Fifth, ground truth observations for the plant uptake of atrazine from the soil are lacking due to time restraints and resource unavailability, which is the study’s motivation to integrate a theoretical model with remote sensing to estimate BCF. Nevertheless, the lack of field data makes it difficult to calibrate and validate the proposed model. Although the RA-model and PT-model are generally consistent, the spatial distribution is different, and such a preliminary result needs to be verified and analyzed by field observations.

5. Conclusion

In this study, a simplified one-compartment plant uptake model (PT-model) was developed to monitor pesticide BCF from soil based on its correlation between plant transpiration. Spatiotemporal continuous pesticides’ BCF was retrieved by integrating the proposed PT-model and remote sensing observations, and atrazine’s BCF over the U.S.A was mapped consequently. This research highlights that plant transpiration plays a vital role in BCF monitoring; BCF’s spatial distribution varies with time. For the mainland of the U.S.A., summer has the highest BCF value, and winter has the lowest BCF value; BCF of the east part is relatively higher than the west all over the year. Previous studies with relatively good consistency have been applied to evaluate the proposed approach.

To further understand the spatiotemporal distribution of pesticide BCF, future research is needed in the following aspects:

  1. Downscaling methods and high-resolution remote sensing observations will be integrated to classify different vegetation types, especially over the agricultural area. Then the plant transpiration over specific vegetation cover will be estimated separately to improve and calibrate the PT-model’s performance for BCF monitoring. Since plant transpiration relates to species (e.g. conifer, broadleaf), the monitored spatiotemporal patterns of BCF also depend on the vegetation type.

  2. Atrazine is applied in this study because it is one of the most widely used pesticides in the U.S.A in recent decades, which is difficult to degrade and has significant residues. The PT-model will be applied to other pesticides with harmful residues to the environment and human health (e.g. hexachlorocyclohexane, lindane) to evaluate the PT-model’s performance in BCF mapping. Besides that, experiments and field campaigns will be carried out to collect in-situ measurements to validate the results of the PT-model.

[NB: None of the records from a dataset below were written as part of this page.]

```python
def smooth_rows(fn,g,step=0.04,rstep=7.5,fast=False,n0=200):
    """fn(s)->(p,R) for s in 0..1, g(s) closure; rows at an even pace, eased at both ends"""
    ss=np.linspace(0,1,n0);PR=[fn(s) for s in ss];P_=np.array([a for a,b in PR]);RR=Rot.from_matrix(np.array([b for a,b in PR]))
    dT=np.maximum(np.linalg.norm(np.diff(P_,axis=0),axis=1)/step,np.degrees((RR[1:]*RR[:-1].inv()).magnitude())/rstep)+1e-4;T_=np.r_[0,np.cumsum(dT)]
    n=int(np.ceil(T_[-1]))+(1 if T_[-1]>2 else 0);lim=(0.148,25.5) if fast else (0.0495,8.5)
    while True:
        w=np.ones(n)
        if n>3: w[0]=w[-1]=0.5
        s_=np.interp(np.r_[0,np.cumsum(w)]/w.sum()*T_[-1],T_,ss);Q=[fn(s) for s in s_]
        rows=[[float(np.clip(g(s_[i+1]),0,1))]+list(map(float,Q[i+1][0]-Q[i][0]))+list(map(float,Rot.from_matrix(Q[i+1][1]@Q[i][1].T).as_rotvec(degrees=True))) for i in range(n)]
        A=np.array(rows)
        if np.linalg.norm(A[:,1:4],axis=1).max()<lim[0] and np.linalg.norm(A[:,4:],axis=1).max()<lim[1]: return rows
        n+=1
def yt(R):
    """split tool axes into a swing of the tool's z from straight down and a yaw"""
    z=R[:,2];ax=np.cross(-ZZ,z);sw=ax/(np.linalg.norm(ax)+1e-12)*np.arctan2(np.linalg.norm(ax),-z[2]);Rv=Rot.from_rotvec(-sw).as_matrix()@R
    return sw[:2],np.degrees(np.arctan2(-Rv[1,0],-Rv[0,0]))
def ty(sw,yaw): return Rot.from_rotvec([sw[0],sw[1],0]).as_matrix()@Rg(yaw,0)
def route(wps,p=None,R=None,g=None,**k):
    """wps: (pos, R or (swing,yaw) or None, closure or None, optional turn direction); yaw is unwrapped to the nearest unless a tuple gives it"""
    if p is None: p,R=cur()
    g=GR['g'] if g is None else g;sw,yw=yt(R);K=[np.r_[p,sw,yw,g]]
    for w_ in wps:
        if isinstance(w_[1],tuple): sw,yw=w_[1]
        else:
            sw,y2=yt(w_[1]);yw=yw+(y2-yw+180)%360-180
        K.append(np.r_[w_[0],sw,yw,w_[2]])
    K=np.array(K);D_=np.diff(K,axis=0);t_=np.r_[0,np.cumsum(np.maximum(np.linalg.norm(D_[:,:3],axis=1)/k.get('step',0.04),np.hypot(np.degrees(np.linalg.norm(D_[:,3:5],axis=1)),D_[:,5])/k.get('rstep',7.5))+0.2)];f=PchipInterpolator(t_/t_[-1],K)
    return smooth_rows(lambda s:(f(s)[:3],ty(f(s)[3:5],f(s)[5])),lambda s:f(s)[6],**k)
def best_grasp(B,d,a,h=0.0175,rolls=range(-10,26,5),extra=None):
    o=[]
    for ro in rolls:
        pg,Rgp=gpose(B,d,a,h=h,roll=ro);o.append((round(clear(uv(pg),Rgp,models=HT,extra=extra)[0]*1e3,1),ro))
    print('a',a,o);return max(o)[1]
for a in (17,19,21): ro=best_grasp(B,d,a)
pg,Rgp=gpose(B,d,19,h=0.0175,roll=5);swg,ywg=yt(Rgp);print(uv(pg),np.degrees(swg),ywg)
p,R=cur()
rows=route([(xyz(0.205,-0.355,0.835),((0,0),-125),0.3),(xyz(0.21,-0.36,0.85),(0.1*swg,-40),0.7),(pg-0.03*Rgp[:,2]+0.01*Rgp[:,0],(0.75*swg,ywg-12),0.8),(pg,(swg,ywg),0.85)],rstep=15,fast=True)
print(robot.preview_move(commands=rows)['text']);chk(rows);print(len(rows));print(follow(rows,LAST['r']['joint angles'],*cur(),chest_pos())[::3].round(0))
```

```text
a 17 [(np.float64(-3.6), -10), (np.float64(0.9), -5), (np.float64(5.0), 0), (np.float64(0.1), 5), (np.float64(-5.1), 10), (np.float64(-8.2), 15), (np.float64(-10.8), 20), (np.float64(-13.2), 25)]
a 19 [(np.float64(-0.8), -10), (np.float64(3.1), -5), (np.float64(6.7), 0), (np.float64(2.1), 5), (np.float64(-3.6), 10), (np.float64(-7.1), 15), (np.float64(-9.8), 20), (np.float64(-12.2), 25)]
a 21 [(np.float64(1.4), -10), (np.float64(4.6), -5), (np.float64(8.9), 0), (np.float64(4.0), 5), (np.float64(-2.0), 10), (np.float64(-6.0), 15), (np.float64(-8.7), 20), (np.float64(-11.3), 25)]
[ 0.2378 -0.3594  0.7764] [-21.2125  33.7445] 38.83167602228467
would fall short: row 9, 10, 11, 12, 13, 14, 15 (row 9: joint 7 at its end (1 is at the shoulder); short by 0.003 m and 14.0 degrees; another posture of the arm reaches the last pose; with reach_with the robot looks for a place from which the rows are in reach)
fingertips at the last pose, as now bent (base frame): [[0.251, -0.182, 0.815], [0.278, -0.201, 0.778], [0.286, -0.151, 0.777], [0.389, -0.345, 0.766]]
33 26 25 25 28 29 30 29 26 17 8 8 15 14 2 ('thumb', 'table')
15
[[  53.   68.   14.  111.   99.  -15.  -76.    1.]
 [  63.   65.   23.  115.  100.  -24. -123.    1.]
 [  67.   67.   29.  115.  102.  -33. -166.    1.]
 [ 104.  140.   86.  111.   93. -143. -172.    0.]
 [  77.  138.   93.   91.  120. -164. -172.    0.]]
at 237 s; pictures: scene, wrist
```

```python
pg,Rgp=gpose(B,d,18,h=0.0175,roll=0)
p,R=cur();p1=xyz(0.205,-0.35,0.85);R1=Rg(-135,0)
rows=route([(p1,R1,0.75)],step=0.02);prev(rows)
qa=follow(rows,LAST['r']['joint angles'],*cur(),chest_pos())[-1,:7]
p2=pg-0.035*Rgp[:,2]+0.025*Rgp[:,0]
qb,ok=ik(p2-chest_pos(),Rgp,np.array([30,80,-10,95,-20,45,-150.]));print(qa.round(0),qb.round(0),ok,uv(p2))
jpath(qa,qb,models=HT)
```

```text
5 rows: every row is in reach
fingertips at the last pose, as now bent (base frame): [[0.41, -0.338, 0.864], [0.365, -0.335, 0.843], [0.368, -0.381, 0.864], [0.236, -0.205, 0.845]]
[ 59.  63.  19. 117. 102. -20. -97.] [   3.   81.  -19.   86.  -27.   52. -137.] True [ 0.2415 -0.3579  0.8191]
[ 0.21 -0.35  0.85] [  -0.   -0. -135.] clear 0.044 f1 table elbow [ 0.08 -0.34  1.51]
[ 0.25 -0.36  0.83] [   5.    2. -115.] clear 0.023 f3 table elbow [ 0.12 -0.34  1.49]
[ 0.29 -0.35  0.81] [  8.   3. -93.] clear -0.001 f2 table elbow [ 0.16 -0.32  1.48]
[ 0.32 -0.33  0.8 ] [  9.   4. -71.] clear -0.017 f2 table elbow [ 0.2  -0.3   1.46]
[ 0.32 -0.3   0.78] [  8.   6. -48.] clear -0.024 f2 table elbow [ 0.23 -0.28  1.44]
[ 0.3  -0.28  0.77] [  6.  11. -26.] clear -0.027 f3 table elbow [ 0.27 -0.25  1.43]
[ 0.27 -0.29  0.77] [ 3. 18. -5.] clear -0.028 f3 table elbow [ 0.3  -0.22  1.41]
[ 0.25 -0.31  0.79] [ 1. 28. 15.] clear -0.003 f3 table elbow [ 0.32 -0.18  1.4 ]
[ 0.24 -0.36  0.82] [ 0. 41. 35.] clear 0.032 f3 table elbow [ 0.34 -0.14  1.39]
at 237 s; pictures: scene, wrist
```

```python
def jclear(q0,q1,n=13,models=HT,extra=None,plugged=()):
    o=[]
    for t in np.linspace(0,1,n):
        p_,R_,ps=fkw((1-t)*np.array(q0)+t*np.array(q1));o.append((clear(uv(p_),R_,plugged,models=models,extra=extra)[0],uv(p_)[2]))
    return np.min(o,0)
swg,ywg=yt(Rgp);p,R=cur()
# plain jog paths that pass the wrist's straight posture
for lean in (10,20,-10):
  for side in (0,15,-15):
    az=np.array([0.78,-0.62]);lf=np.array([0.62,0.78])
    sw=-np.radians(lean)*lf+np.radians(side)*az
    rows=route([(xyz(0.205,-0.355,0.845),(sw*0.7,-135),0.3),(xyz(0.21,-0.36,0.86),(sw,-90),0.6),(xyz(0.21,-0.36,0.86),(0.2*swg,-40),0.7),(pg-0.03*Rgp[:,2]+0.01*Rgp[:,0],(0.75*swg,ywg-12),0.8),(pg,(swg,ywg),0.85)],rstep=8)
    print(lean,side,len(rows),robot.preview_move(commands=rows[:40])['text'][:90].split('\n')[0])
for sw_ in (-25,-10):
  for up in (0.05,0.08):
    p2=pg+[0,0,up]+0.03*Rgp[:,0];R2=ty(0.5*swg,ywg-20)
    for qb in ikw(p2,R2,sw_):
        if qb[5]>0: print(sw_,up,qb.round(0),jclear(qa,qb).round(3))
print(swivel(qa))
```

  3. Various studies show that pesticide BCF potentially affects human health. However, few studies analyze the relationship between pesticide BCF distribution and human disease distribution (e.g. cancer and congenital heart disease) due to the lack of large-scale BCF mapping methods. We plan to combine open-source human disease datasets in the U.S.A. and pesticide BCF spatiotemporal distributions to explore the potential impacts of pesticide BCF on different human diseases.

Acknowledgements

We thank the editors and reviewers for their valuable comments to improve this manuscript.

Disclosure statement

No potential conflict of interest was reported by the author(s).

Data availability

The data that support the findings of this study are openly available in NASA MODIS Portal (https://modis.gsfc.nasa.gov/), USGS Annual Agricultural Pesticide Use dataset (https://water.usgs.gov/nawqa/pnsp/usage/maps/compound_listing.php), Fantke et al. (Citation2017) and Lewis et al. (Citation2006).

Additional information

Funding

This research was supported by the Natural Resources of Guangdong [No. [2023]-25], National Natural Science Foundation of China [No. 42171400], Natural Science Foundation of Guangdong Province [No. 2021A1515011324], Henan Institute of Sun Yat-sen University [No. 2021-006].